The tendency of Aussie blokes to make everything about beer is becoming embarrassing. And it’s not just cricketers – even a former Prime Minister happily smashed a schooey at the SCG a few summers ago. (Bob Hawke, obviously.) That video’s already got 1.3 million views on YouTube, because of course it does.

By contrast, I find it hard to believe that our current generation of cricketers isn’t too fit and professional to make boozing a regular part of their ritual. Michael Clarke looks like the kind of guy who does Pilates, and in a nation whose waistlines are becoming dangerously stretched, we should surely be admiring him for it.

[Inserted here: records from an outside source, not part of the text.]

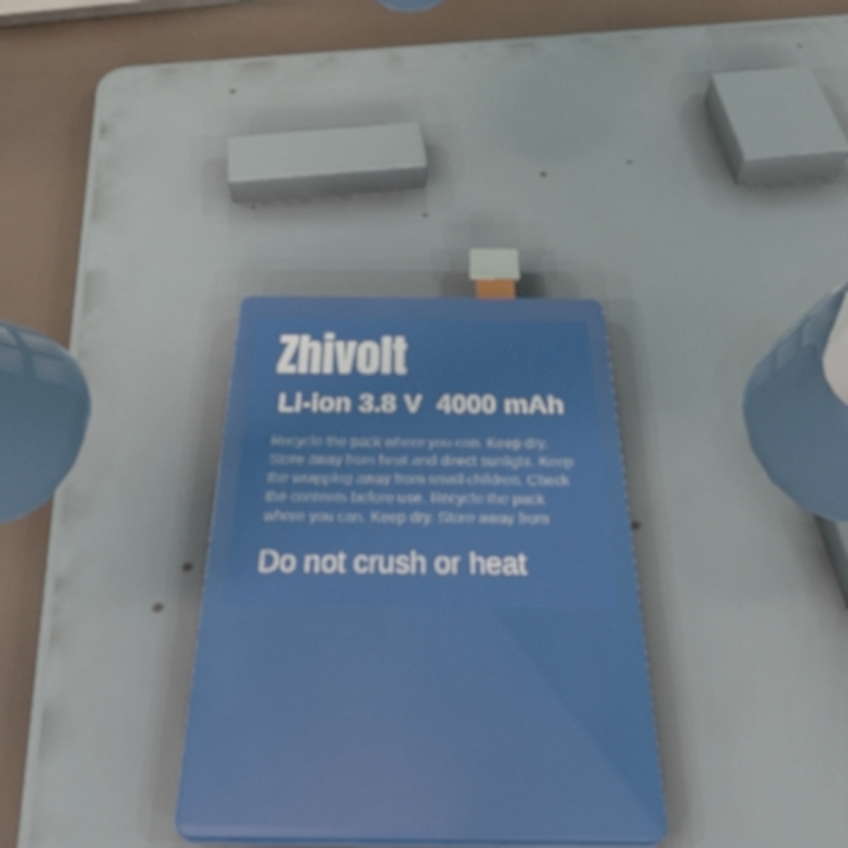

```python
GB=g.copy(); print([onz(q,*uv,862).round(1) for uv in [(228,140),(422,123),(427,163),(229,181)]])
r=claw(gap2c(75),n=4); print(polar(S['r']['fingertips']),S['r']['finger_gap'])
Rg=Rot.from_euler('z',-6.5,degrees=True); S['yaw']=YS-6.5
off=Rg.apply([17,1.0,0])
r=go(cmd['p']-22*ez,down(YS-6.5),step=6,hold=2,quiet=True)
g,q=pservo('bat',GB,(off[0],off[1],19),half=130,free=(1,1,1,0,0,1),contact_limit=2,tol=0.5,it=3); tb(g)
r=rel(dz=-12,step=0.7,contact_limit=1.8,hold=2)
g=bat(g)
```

Of course there’s nothing wrong with a few beers to celebrate, especially after a World Cup that’s dragged on for months. But it should be done privately and subtly, in a way that doesn’t encourage people to emulate their sporting heroes. It certainly shouldn’t be glorified in front of an audience of billions the way it was last night.

Drinking should be done in a way that doesn’t courage young Australians to emulate their sporting heroes. Source: Instagram.

We’ve seen that when cricketers put their mind to it, they can be fabulous role models – look at how they’ve embraced the McGrath Foundation, to the extent that they wear pink for a day each year. Pink! Like girls!

So why can’t the same maturity be extended to their approach to alcohol? Why can’t our sporting triumphs just be about the triumph, instead of the drinking that follows?

Or does that make me a bad bloke, Warnie? A politically correct killjoy? Sorry, mate. I’ll buy you a few beers sometime, eh? #Thirsty!